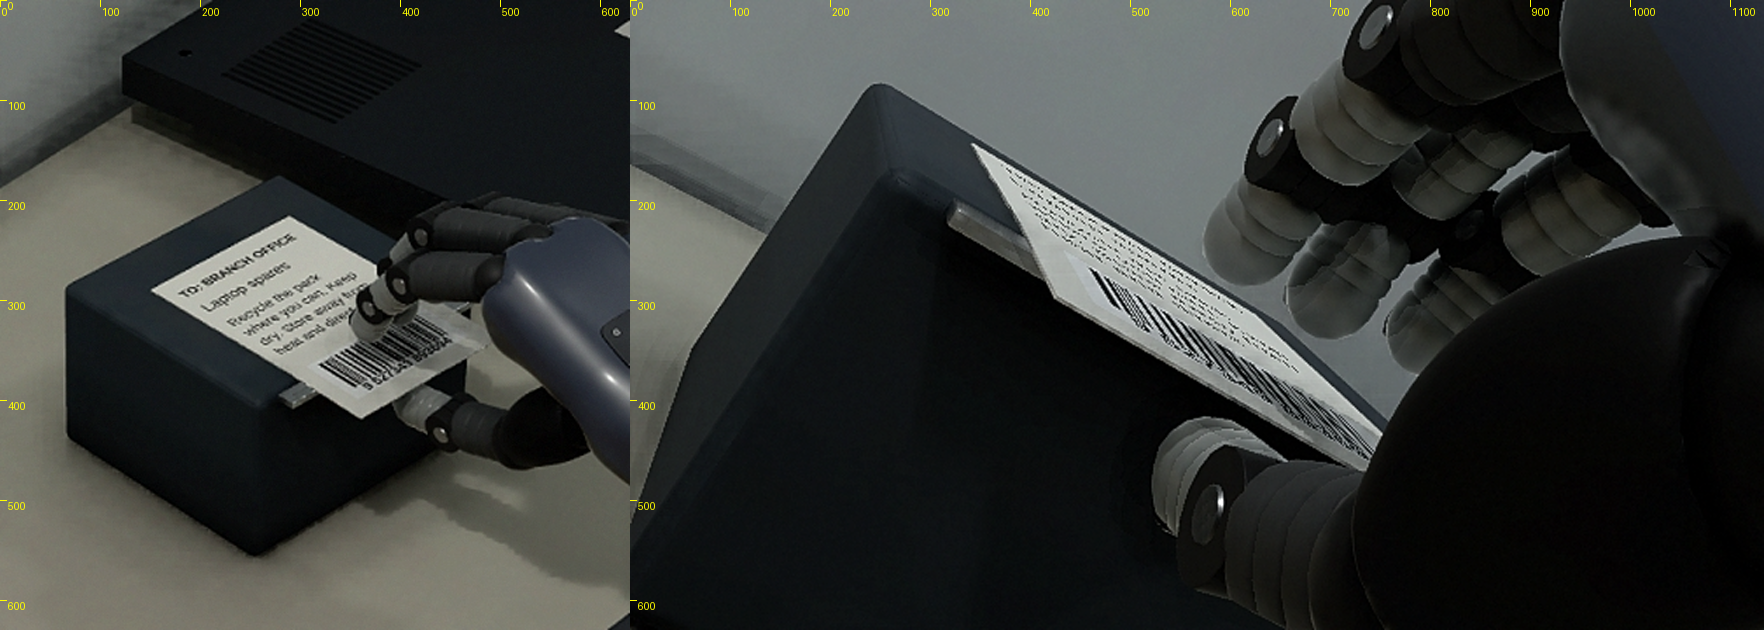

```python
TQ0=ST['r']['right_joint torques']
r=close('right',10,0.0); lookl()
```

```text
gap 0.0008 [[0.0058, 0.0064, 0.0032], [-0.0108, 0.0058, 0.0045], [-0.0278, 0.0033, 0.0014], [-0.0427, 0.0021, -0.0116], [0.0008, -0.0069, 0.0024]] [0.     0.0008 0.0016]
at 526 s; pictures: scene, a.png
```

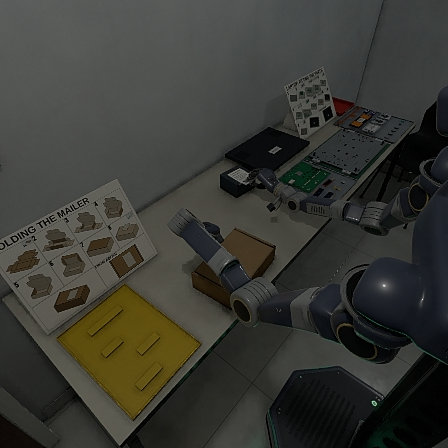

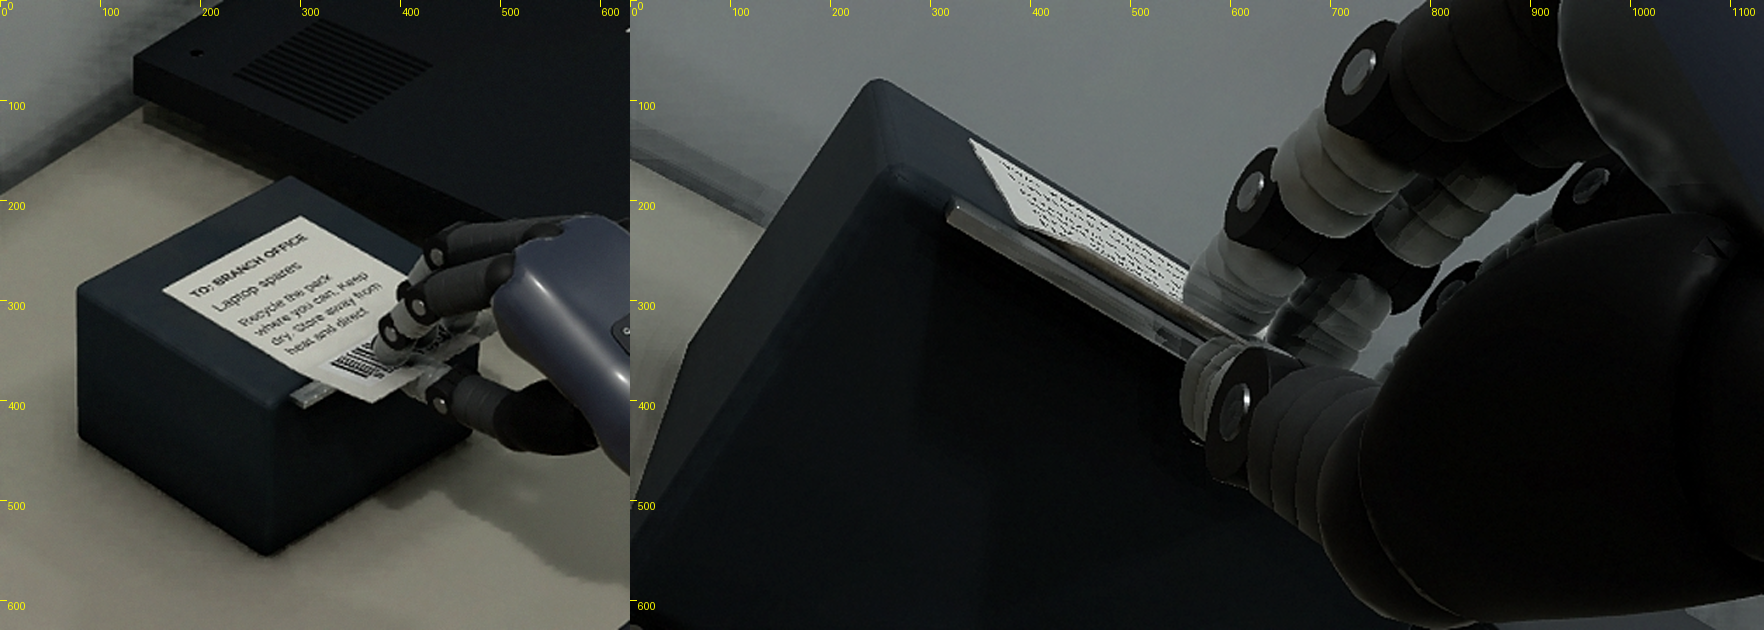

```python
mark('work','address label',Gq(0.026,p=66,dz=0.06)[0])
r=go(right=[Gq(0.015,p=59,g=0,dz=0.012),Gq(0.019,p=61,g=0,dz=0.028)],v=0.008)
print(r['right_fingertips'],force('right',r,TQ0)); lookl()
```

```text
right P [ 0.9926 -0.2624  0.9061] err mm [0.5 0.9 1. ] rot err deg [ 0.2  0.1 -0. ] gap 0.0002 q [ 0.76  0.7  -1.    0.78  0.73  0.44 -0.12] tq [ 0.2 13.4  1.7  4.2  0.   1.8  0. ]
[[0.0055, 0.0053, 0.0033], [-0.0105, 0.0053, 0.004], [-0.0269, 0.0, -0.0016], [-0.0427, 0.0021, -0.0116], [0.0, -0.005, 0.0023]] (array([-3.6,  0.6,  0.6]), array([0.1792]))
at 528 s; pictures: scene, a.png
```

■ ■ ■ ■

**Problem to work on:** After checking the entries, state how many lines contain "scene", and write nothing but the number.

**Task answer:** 2